Native American Council of Tribes et al v. Weber et al
Filing
106
ORDER denying 97 Motion to transfer; denying 100 Motion for Hearing; granting 103 Motion to Dismiss Party. Shaun Garnette, Nephi Antelope, and David Deloria are dismissed. Signed by Chief Judge Karen E. Schreier on 9/9/2011. (KC)
UNITED STATES DISTRICT COURT
DISTRICT OF SOUTH DAKOTA
SOUTHERN DIVISION
NATIVE AMERICAN COUNCIL OF
TRIBES,
BLAINE BRINGS PLENTY,
SHAUN GARNETTE,
NEPHI ANTELOPE,
BRIAN DUBRAY,
CLAYTON CREEK, and
DAVID DELORIA,
Plaintiffs,
vs.
DOUGLAS WEBER, Warden of the
South Dakota State Penitentiary,
TIMOTHY REISCH, Secretary of the
Department of Corrections, and
MARTY JACKLEY, Attorney General,
Defendants.
)
)
)
)
)
)
)
)
)
)
)
)
)
)
)
)
)
)
)
)
Civ. 09-4182-KES
ORDER
Plaintiff Clayton Creek moves to consolidate a hearing on this case with
a trial on the merits and to appoint counsel for plaintiff Native American
Council of Tribes (NACT). Docket 100. Clayton Creek also moves to transfer
from his current institutional facility to the South Dakota State Penitentiary
(Penitentiary). Docket 97. Defendants, Douglas Weber, Timothy Reisch, and
Marty Jackley (collectively defendants), resist. Defendants move to dismiss
certain plaintiffs from this case. Docket 103. Plaintiffs do not resist
defendants’ motion. Plaintiff Clayton Creek’s motions to consolidate, appoint
an attorney, and transfer are denied. Defendants’ motion to dismiss certain
plaintiffs is granted.
BACKGROUND
Plaintiffs brought suit against defendants after defendants implemented
a policy in October of 2009 to remove tobacco from a tobacco/botanical
mixture used by plaintiffs in their Native American religious ceremonies.
Plaintiffs allege violations of the Religious Land Use and Institutionalized
Persons Act (RLUIPA), 42 U.S.C. § 2000cc, the First Amendment, the
Fourteenth Amendment, the American Indian Religious Freedom Act, 42
U.S.C. § 1996, and various violations of international law.

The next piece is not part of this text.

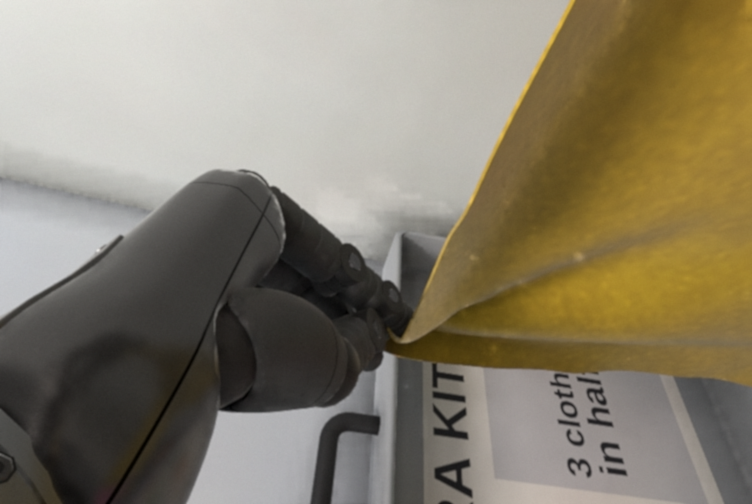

Plaintiffs seek
injunctive relief to prohibit defendants from continuing to implement the
October 2009 policy.
Plaintiffs were represented by counsel until their attorney moved to
withdraw without substitution. Docket 85. After allowing plaintiffs an
opportunity to secure substitute counsel, the court granted the motion to
withdraw. Docket 95. Plaintiffs are now unrepresented. Clayton Creek
appears to have taken a leadership role in representing plaintiffs’ interest in
this action because he is the only plaintiff who responded to defendants’

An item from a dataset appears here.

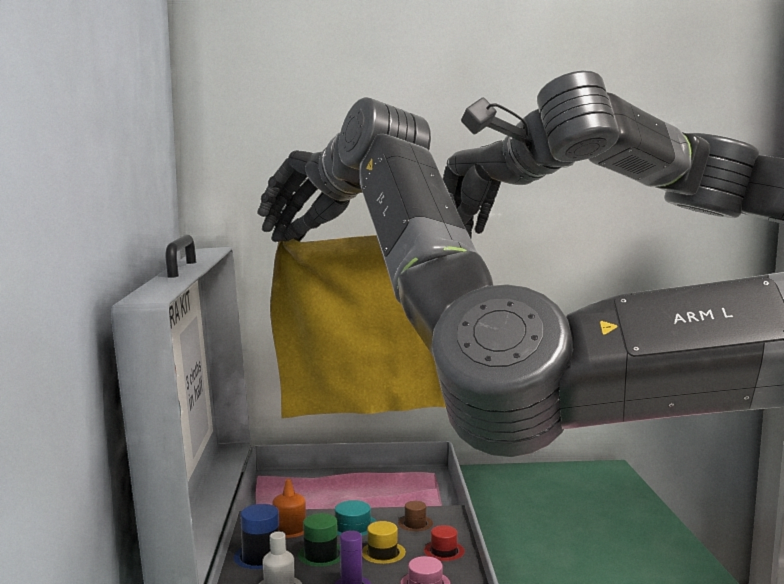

summary judgment motion. Docket 102.
Clayton Creek is currently incarcerated at the Mike Durfee State Prison
in South Dakota. Plaintiffs Blaine Brings Plenty and Brian Dubray are
2
incarcerated at the Penitentiary. Plaintiff Shaun Garnette is now incarcerated
at a facility in Indiana. Plaintiffs Nephi Antelope and David Deloria have been
discharged from the Penitentiary.
DISCUSSION
I.
Clayton Creek’s Motion to Consolidate
Clayton Creek moves under Rule 65(a)(2) for a hearing and to
consolidate that hearing with the trial on the merits. The court can
consolidate a hearing on a preliminary injunction motion with a trial on the
merits. Fed. R. Civ. P. 65(a)(2). There currently is no pending preliminary
injunction motion. The court further finds that no hearing is necessary at this
time. Thus, Clayton Creek’s motion to consolidate and for a hearing is
denied.
II.
Clayton Creek’s Motion to Appoint Counsel
Clayton Creek also moves this court to appoint counsel for NACT. In an
order dated July 18, 2011, the court allowed NACT’s counsel to withdraw
without substitution and gave NACT until August 15, 2011, to secure
substitute counsel. Docket 95. NACT did not secure new counsel and was
technically in default on August 15, 2011. See Ackra Direct Mktg. Corp. v.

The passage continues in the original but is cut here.